Tem sido dito que a beleza está nos olhos de quem a vê. Como hipótese... essa idéia indica claramente o problema central da cognição... o mundo da experiência é produzido pelo homem que a vivencia... Com certeza existe um mundo real de árvores, pessoas carros e mesmo livros, que tem uma grande relação com a nossa experiência desses objetos. Nós, no entanto, não temos acesso direto ao mundo real, nem a qualquer de suas propriedades.


Tudo o que sabemos sobre a realidade é mediada não somente pelos órgãos do sentido, mas também por complexos sistemas que interpretam e reinterpretam a informação sensória... O termo “cognição” se refere a todos os processos pelos quais uma aferência sensória é transformada, reduzida, elaborada, armazenada, recuperada e utilizada  -  (ULRIC NEISSER, 1967)


A percepção da realidade criada pelo seu cérebro (realidade subjetiva) corresponde totalmente à realidade existente ao seu redor (realidade objetiva) ou é apenas parcial?

E se essa realidade (subjetiva) pudesse ser influenciada ou alterada se tivéssemos um controle maior dos padrões de pensamentos utilizados por nossa memória para comparar informações pré-concebidas com as novas? Não teríamos outra conscientização de uma mesma realidade (objetiva)?

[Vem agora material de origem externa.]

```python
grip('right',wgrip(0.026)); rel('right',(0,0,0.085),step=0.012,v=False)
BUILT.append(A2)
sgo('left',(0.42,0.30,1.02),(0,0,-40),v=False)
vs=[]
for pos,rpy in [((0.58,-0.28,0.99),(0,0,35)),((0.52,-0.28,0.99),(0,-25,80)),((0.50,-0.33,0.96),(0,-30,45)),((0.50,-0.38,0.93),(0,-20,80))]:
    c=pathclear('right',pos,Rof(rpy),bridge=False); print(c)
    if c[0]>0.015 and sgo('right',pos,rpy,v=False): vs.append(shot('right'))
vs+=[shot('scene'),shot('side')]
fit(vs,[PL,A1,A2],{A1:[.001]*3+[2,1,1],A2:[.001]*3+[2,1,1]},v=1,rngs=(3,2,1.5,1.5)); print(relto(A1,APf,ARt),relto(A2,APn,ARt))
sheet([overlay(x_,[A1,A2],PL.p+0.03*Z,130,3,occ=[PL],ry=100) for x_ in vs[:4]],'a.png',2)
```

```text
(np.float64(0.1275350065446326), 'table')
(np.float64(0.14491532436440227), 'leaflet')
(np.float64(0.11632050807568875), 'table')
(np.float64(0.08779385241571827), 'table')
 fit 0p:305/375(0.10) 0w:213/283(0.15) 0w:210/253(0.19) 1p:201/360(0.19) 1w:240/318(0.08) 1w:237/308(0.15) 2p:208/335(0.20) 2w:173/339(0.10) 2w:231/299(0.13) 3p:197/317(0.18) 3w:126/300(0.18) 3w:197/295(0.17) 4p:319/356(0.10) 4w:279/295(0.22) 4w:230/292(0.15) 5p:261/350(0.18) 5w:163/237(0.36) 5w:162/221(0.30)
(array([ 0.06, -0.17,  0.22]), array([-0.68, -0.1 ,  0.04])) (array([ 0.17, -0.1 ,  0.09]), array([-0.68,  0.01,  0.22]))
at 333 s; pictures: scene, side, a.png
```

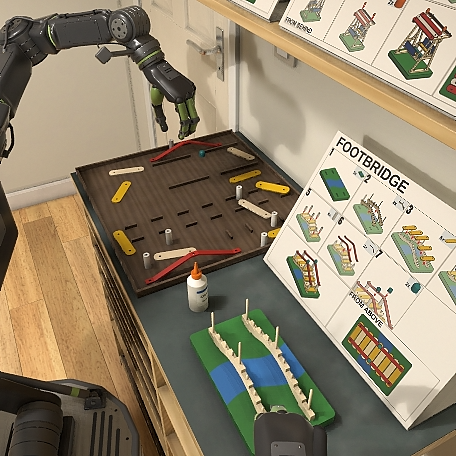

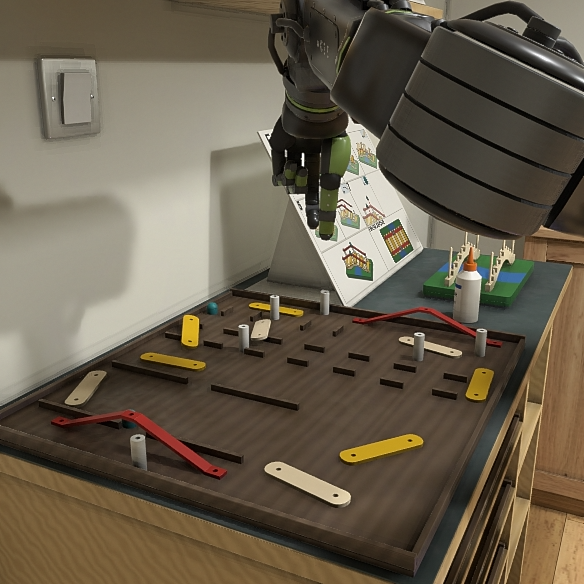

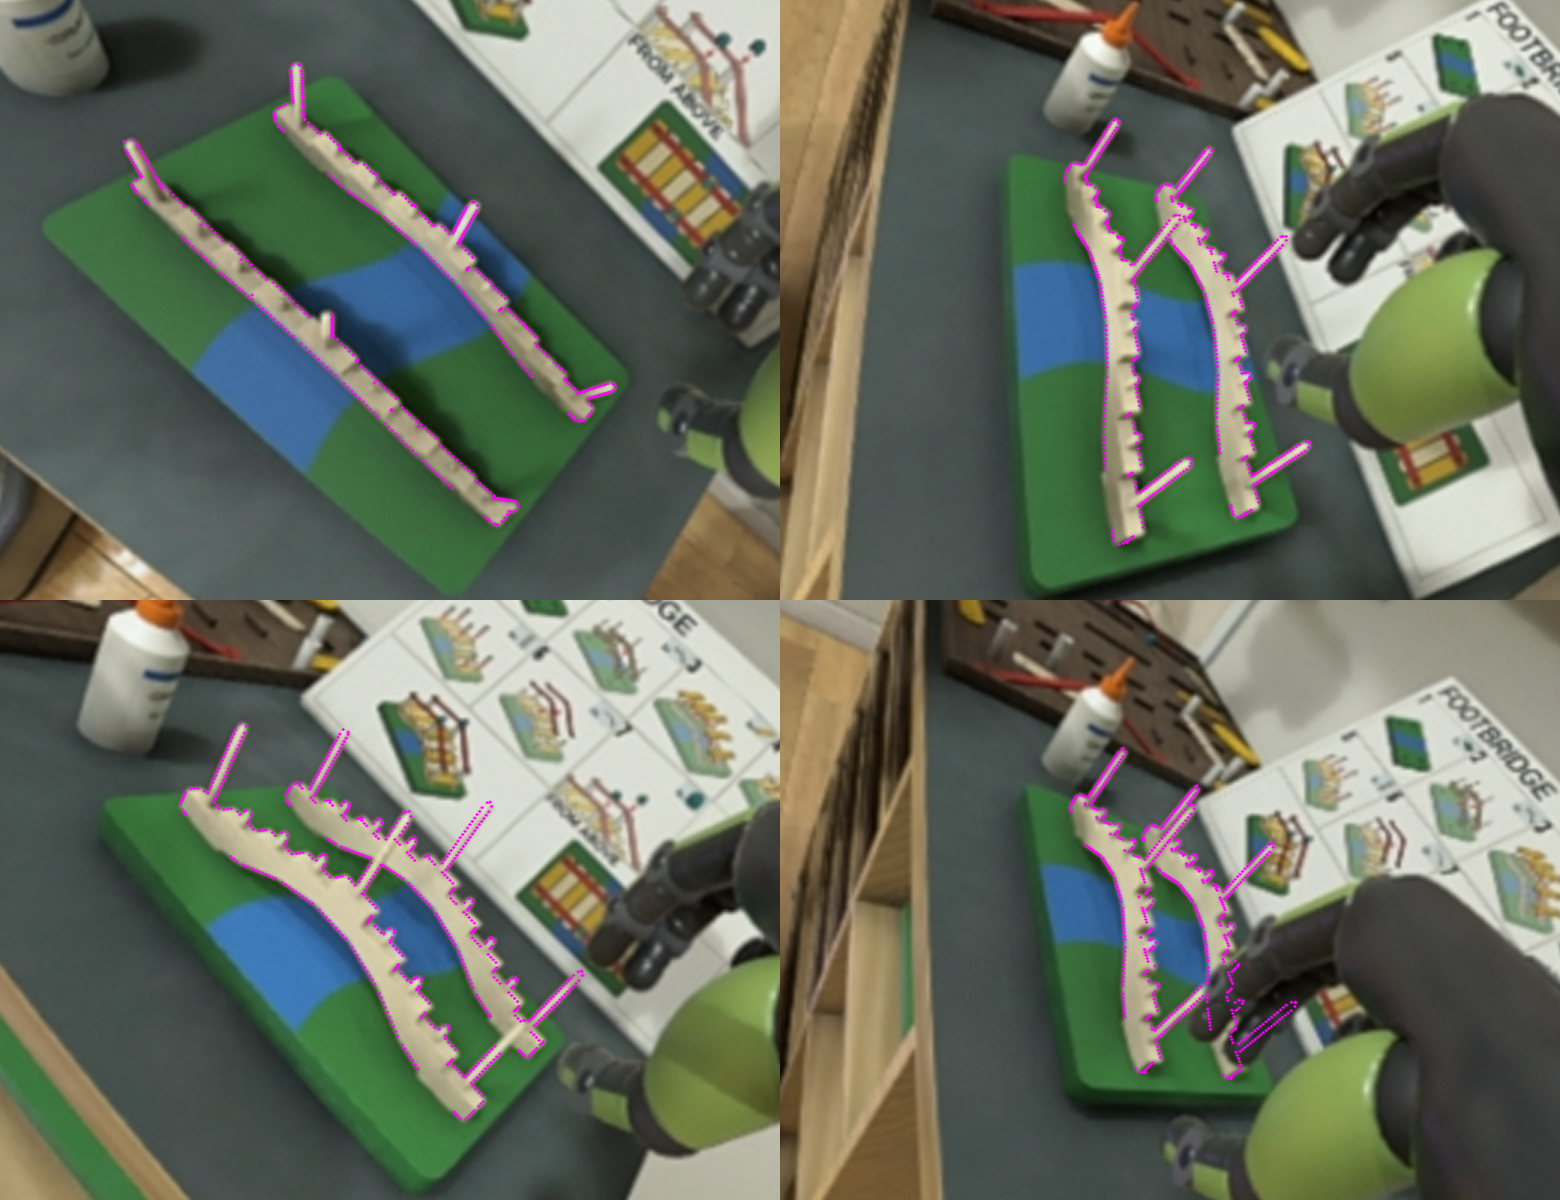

A Realidade Objetiva é aquela  intangível pela restrição perceptiva de nossos cinco sentidos. A Realidade Subjetiva é aquela resultante da assimilação dos estímulos externos filtrados pela nossa capacidade cognitiva que nem sempre corresponde à realidade objetiva e na qual orientamos nossa vida em função da mesma, tornando-se assim, plenamente mutável.

A ciência já conhece a capacidade de reorganização e reestruturação de nossas conexões neurais (neuroplasticidade). Técnicas de reprogramação mental surgem a cada dia. Até quando continuaremos a vivenciar experiências que culminem na obrigação de vivermos dentro de uma realidade insatisfatória e desagradável, se dentro de nós mesmos existe a possibilidade de fazer mudanças e transformar nossas realidades? Tudo depende da conscientização e da vontade de cada um.

Baseado na obra de KANDEL, E.R. et al.- Principles of Neural Science. 4ª ed.